All in all things were going very well. I couldn’t have been happier. Well actually I could. Well, truth be told, I wasn’t happy at all. I was fucking miserable. My first ever Christmas without her was looming. I was dreading it. I told Ruth one titanic thing was missing in my life. ‘Kids?’ she said. ‘No – Gina!’ I said. She made a point of cooking Christmas dinner. I offered.
‘I’m thinking of something more substantial than Pot Noodles,’ she said. Since I told her I loved her she seemed to be taking certain liberties, but I couldn’t take it back because it was true.
‘Fair enough, but don’t go all sanctimonious about it. And another thing – no poultry. I’ve shaken hands with enough wishbones from the arse up to last me a lifetime.’

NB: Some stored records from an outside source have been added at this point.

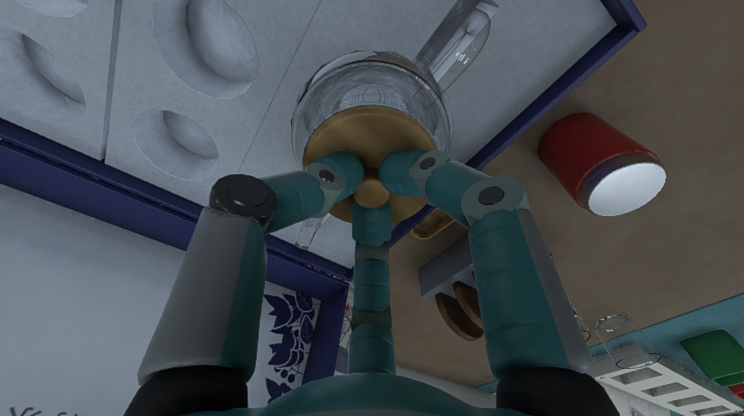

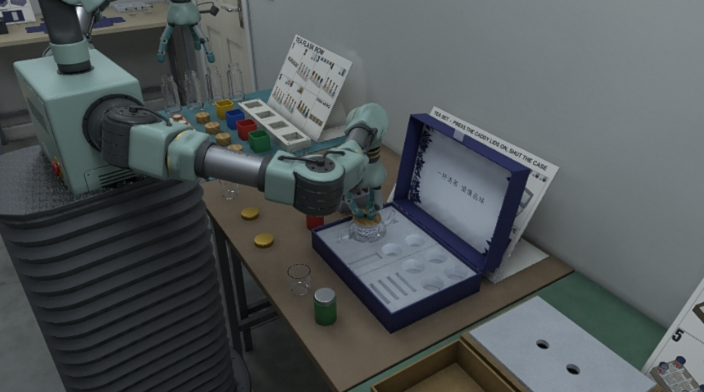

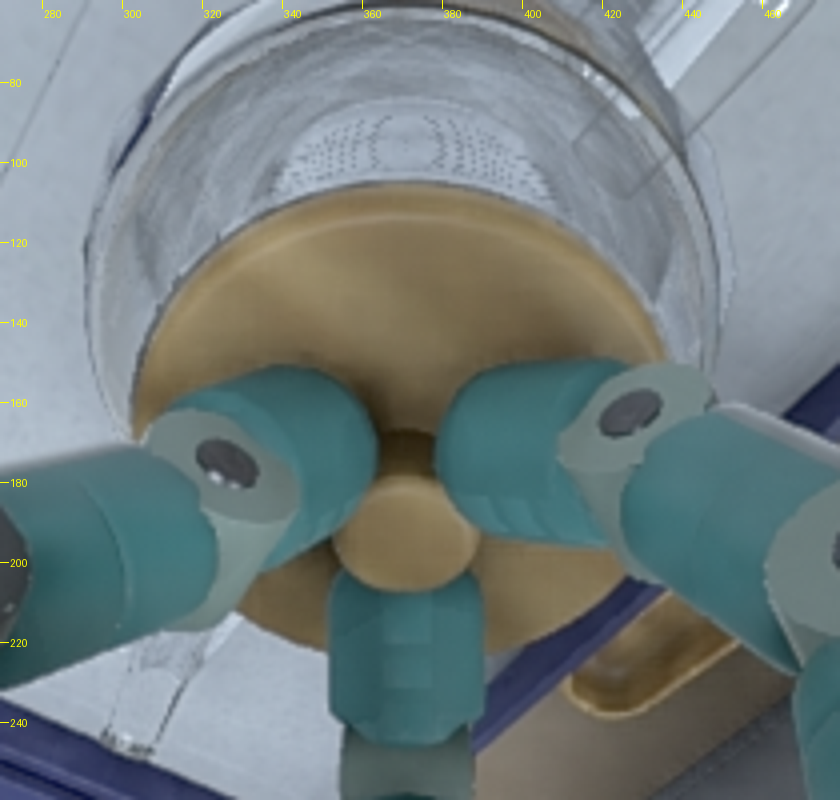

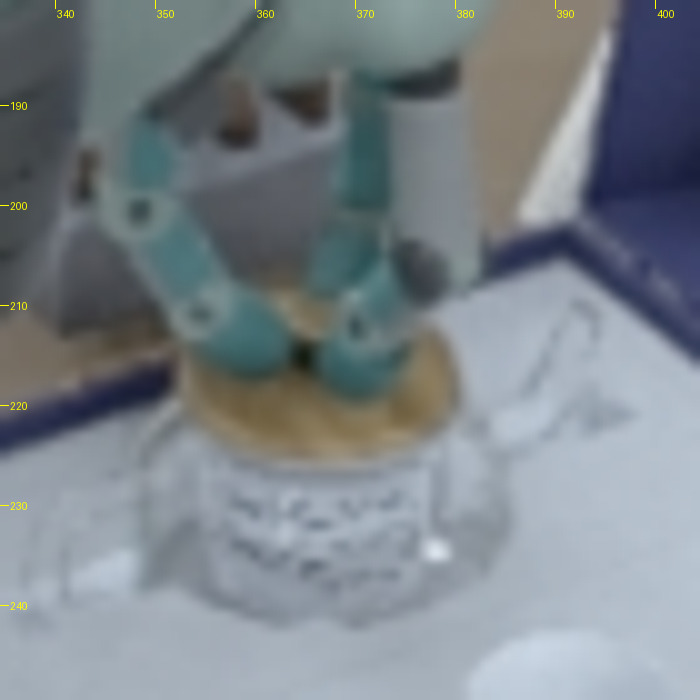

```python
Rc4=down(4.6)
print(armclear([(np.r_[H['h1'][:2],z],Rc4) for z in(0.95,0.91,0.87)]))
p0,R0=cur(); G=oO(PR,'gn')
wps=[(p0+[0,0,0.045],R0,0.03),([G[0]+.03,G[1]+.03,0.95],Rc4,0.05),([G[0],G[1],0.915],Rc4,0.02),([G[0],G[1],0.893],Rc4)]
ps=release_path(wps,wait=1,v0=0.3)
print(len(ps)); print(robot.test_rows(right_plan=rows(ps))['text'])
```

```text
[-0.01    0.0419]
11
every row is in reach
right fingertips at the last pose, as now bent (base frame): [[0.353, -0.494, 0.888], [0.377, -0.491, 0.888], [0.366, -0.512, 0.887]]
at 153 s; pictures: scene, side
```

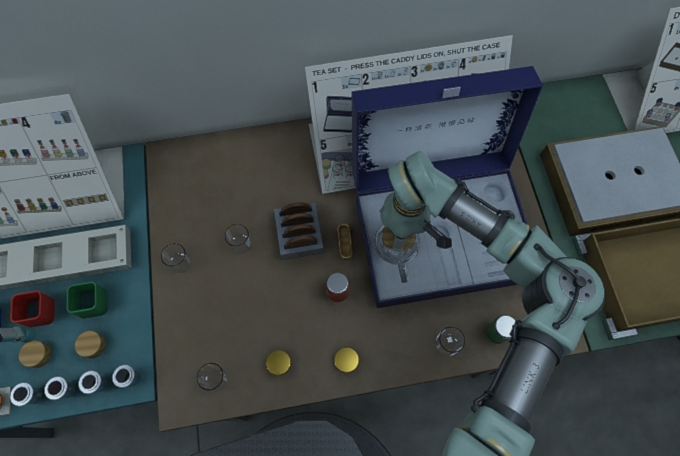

So she made a pot roast. And we sat, the two of us, upstairs, at a table she laid out in the living room, some collapsible Formica thing she’d rescued from a canteen clear out. It sat four, and you could see the four placings where the veneer had been worn out by countless plates and elbows and cutlery, like rocks rubbed out by geology. So we sit across from one another, beside the two ghost settings. And suddenly I get this vision of what it would have been like, five years from now, if she hadn’t died and she hadn’t left. The four of us round the table. Laughing. A little girl with her mum and two aunties who love her to distraction, confident as the focus of all that feeling, sitting with her own special paper hat. And a big tear plopped off the end of my nose into the gravy. And I was just about to say ‘I can’t do this’ and get up from the table when I realised that would have been selfish. She was going through this too. This was her way of coping, the way mine was to paste some slap on and go out for a knees up. And she had made this effort. She leaned across and rubbed my hand and said ‘Eat up’ and I said ‘Merry Christmas’ and we pulled two crackers and put the hats on and read the jokes and she put on a CD, Dean Martin’s Christmas Extravaganza or something. We were halfway through Have Yourself A Merry Little Christmas, that I must have heard a million times without listening when, for the first time, I actually pay attention to the words. He croons out ‘Faithful friends who are dear to us, gather near to us once more’. I smile across at her but I swear to God I felt like one of those chickens, that some gigantic hand had just taken a hold of my insides and pulled them out.